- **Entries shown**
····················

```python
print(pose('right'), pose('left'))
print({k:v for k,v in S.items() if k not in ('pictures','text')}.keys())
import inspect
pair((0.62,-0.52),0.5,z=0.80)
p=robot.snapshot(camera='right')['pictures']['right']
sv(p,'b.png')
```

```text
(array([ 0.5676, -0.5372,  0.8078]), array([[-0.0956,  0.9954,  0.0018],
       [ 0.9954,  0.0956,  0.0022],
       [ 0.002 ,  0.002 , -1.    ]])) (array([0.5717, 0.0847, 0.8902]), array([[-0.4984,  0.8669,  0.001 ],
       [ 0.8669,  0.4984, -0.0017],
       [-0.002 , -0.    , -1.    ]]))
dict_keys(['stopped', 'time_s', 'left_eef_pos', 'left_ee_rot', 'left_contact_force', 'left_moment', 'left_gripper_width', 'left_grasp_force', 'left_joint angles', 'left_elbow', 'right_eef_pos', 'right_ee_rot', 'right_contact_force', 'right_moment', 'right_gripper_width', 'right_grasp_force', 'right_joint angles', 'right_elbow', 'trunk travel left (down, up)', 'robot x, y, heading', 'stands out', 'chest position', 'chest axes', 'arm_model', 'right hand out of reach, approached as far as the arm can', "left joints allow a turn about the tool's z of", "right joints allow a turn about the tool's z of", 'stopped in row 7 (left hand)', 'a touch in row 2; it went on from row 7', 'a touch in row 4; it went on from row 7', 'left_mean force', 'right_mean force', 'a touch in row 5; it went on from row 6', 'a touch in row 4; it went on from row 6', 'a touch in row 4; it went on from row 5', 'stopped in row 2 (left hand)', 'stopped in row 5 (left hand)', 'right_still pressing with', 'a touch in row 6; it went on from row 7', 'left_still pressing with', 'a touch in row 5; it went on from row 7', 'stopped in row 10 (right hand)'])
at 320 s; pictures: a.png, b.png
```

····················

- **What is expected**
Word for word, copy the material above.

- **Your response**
```python
print(pose('right'), pose('left'))
print({k:v for k,v in S.items() if k not in ('pictures','text')}.keys())
import inspect
pair((0.62,-0.52),0.5,z=0.80)
p=robot.snapshot(camera='right')['pictures']['right']
sv(p,'b.png')
```

```text
(array([ 0.5676, -0.5372,  0.8078]), array([[-0.0956,  0.9954,  0.0018],
       [ 0.9954,  0.0956,  0.0022],
       [ 0.002 ,  0.002 , -1.    ]])) (array([0.5717, 0.0847, 0.8902]), array([[-0.4984,  0.8669,  0.001 ],
       [ 0.8669,  0.4984, -0.0017],
       [-0.002 , -0.    , -1.    ]]))
dict_keys(['stopped', 'time_s', 'left_eef_pos', 'left_ee_rot', 'left_contact_force', 'left_moment', 'left_gripper_width', 'left_grasp_force', 'left_joint angles', 'left_elbow', 'right_eef_pos', 'right_ee_rot', 'right_contact_force', 'right_moment', 'right_gripper_width', 'right_grasp_force', 'right_joint angles', 'right_elbow', 'trunk travel left (down, up)', 'robot x, y, heading', 'stands out', 'chest position', 'chest axes', 'arm_model', 'right hand out of reach, approached as far as the arm can', "left joints allow a turn about the tool's z of", "right joints allow a turn about the tool's z of", 'stopped in row 7 (left hand)', 'a touch in row 2; it went on from row 7', 'a touch in row 4; it went on from row 7', 'left_mean force', 'right_mean force', 'a touch in row 5; it went on from row 6', 'a touch in row 4; it went on from row 6', 'a touch in row 4; it went on from row 5', 'stopped in row 2 (left hand)', 'stopped in row 5 (left hand)', 'right_still pressing with', 'a touch in row 6; it went on from row 7', 'left_still pressing with', 'a touch in row 5; it went on from row 7', 'stopped in row 10 (right hand)'])
at 320 s; pictures: a.png, b.png
```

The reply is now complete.